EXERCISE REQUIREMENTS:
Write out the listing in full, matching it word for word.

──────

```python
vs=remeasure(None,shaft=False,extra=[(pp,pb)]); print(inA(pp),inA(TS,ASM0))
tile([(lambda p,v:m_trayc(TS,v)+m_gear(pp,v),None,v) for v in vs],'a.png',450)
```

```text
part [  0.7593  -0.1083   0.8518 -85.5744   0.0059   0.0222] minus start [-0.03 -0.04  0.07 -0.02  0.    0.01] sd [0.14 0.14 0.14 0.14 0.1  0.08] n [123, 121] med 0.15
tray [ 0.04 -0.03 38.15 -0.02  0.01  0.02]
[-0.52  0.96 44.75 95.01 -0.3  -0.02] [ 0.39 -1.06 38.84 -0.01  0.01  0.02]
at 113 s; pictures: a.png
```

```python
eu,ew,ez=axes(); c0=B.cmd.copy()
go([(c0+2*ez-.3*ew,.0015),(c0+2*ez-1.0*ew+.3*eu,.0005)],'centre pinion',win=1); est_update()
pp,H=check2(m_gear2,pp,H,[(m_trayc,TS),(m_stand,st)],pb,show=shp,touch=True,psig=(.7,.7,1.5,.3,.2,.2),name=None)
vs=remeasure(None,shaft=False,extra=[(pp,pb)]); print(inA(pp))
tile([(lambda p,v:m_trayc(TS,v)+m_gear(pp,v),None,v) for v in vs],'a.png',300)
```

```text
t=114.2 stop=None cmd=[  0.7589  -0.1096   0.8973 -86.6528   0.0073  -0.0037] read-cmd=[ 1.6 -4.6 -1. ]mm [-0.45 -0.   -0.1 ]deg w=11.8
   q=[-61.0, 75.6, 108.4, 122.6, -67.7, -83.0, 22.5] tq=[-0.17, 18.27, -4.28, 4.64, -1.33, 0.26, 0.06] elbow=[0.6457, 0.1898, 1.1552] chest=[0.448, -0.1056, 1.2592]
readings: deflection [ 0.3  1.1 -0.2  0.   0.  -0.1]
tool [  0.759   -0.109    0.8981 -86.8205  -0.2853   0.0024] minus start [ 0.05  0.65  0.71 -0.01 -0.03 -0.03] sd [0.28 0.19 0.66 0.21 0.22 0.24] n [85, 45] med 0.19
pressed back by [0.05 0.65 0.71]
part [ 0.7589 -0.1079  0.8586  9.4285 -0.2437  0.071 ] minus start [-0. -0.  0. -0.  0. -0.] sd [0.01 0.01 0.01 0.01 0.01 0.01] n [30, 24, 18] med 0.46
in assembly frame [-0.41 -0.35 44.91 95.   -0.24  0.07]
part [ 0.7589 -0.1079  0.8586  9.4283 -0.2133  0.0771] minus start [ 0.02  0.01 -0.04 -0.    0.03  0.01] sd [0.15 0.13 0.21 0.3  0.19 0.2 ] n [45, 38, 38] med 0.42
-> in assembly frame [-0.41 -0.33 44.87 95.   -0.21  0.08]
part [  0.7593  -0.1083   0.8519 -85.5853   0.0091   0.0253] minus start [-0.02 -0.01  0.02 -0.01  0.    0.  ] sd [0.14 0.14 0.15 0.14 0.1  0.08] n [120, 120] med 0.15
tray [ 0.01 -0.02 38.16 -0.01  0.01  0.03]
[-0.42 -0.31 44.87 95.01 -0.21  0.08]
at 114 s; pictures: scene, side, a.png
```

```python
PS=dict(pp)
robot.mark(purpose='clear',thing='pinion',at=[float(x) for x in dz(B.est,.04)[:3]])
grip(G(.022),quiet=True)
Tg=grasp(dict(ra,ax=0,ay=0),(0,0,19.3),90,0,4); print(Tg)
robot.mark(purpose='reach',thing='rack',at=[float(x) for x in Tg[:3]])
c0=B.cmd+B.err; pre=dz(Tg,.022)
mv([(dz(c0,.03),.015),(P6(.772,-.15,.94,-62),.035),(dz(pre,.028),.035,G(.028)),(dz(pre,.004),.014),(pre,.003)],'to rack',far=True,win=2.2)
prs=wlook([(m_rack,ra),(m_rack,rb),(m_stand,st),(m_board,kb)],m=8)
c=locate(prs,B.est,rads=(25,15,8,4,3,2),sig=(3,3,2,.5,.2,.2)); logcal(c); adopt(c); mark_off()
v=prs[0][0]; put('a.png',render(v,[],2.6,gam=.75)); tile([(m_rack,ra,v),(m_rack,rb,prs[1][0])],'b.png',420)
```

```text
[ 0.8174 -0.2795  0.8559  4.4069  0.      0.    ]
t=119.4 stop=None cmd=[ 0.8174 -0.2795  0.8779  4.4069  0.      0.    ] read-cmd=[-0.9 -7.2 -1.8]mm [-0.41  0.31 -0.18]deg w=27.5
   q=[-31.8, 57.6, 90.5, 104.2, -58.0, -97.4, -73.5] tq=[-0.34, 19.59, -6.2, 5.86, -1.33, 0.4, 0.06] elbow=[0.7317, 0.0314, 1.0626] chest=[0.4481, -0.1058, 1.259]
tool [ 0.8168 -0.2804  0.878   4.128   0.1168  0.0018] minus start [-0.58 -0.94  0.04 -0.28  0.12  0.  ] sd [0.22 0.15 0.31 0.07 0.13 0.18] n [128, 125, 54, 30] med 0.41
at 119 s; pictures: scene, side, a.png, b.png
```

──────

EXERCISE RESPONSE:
```python
vs=remeasure(None,shaft=False,extra=[(pp,pb)]); print(inA(pp),inA(TS,ASM0))
tile([(lambda p,v:m_trayc(TS,v)+m_gear(pp,v),None,v) for v in vs],'a.png',450)
```

```text
part [  0.7593  -0.1083   0.8518 -85.5744   0.0059   0.0222] minus start [-0.03 -0.04  0.07 -0.02  0.    0.01] sd [0.14 0.14 0.14 0.14 0.1  0.08] n [123, 121] med 0.15
tray [ 0.04 -0.03 38.15 -0.02  0.01  0.02]
[-0.52  0.96 44.75 95.01 -0.3  -0.02] [ 0.39 -1.06 38.84 -0.01  0.01  0.02]
at 113 s; pictures: a.png
```

```python
eu,ew,ez=axes(); c0=B.cmd.copy()
go([(c0+2*ez-.3*ew,.0015),(c0+2*ez-1.0*ew+.3*eu,.0005)],'centre pinion',win=1); est_update()
pp,H=check2(m_gear2,pp,H,[(m_trayc,TS),(m_stand,st)],pb,show=shp,touch=True,psig=(.7,.7,1.5,.3,.2,.2),name=None)
vs=remeasure(None,shaft=False,extra=[(pp,pb)]); print(inA(pp))
tile([(lambda p,v:m_trayc(TS,v)+m_gear(pp,v),None,v) for v in vs],'a.png',300)
```

```text
t=114.2 stop=None cmd=[  0.7589  -0.1096   0.8973 -86.6528   0.0073  -0.0037] read-cmd=[ 1.6 -4.6 -1. ]mm [-0.45 -0.   -0.1 ]deg w=11.8
   q=[-61.0, 75.6, 108.4, 122.6, -67.7, -83.0, 22.5] tq=[-0.17, 18.27, -4.28, 4.64, -1.33, 0.26, 0.06] elbow=[0.6457, 0.1898, 1.1552] chest=[0.448, -0.1056, 1.2592]
readings: deflection [ 0.3  1.1 -0.2  0.   0.  -0.1]
tool [  0.759   -0.109    0.8981 -86.8205  -0.2853   0.0024] minus start [ 0.05  0.65  0.71 -0.01 -0.03 -0.03] sd [0.28 0.19 0.66 0.21 0.22 0.24] n [85, 45] med 0.19
pressed back by [0.05 0.65 0.71]
part [ 0.7589 -0.1079  0.8586  9.4285 -0.2437  0.071 ] minus start [-0. -0.  0. -0.  0. -0.] sd [0.01 0.01 0.01 0.01 0.01 0.01] n [30, 24, 18] med 0.46
in assembly frame [-0.41 -0.35 44.91 95.   -0.24  0.07]
part [ 0.7589 -0.1079  0.8586  9.4283 -0.2133  0.0771] minus start [ 0.02  0.01 -0.04 -0.    0.03  0.01] sd [0.15 0.13 0.21 0.3  0.19 0.2 ] n [45, 38, 38] med 0.42
-> in assembly frame [-0.41 -0.33 44.87 95.   -0.21  0.08]
part [  0.7593  -0.1083   0.8519 -85.5853   0.0091   0.0253] minus start [-0.02 -0.01  0.02 -0.01  0.    0.  ] sd [0.14 0.14 0.15 0.14 0.1  0.08] n [120, 120] med 0.15
tray [ 0.01 -0.02 38.16 -0.01  0.01  0.03]
[-0.42 -0.31 44.87 95.01 -0.21  0.08]
at 114 s; pictures: scene, side, a.png
```

```python
PS=dict(pp)
robot.mark(purpose='clear',thing='pinion',at=[float(x) for x in dz(B.est,.04)[:3]])
grip(G(.022),quiet=True)
Tg=grasp(dict(ra,ax=0,ay=0),(0,0,19.3),90,0,4); print(Tg)
robot.mark(purpose='reach',thing='rack',at=[float(x) for x in Tg[:3]])
c0=B.cmd+B.err; pre=dz(Tg,.022)
mv([(dz(c0,.03),.015),(P6(.772,-.15,.94,-62),.035),(dz(pre,.028),.035,G(.028)),(dz(pre,.004),.014),(pre,.003)],'to rack',far=True,win=2.2)
prs=wlook([(m_rack,ra),(m_rack,rb),(m_stand,st),(m_board,kb)],m=8)
c=locate(prs,B.est,rads=(25,15,8,4,3,2),sig=(3,3,2,.5,.2,.2)); logcal(c); adopt(c); mark_off()
v=prs[0][0]; put('a.png',render(v,[],2.6,gam=.75)); tile([(m_rack,ra,v),(m_rack,rb,prs[1][0])],'b.png',420)
```

```text
[ 0.8174 -0.2795  0.8559  4.4069  0.      0.    ]
t=119.4 stop=None cmd=[ 0.8174 -0.2795  0.8779  4.4069  0.      0.    ] read-cmd=[-0.9 -7.2 -1.8]mm [-0.41  0.31 -0.18]deg w=27.5
   q=[-31.8, 57.6, 90.5, 104.2, -58.0, -97.4, -73.5] tq=[-0.34, 19.59, -6.2, 5.86, -1.33, 0.4, 0.06] elbow=[0.7317, 0.0314, 1.0626] chest=[0.4481, -0.1058, 1.259]
tool [ 0.8168 -0.2804  0.878   4.128   0.1168  0.0018] minus start [-0.58 -0.94  0.04 -0.28  0.12  0.  ] sd [0.22 0.15 0.31 0.07 0.13 0.18] n [128, 125, 54, 30] med 0.41
at 119 s; pictures: scene, side, a.png, b.png
```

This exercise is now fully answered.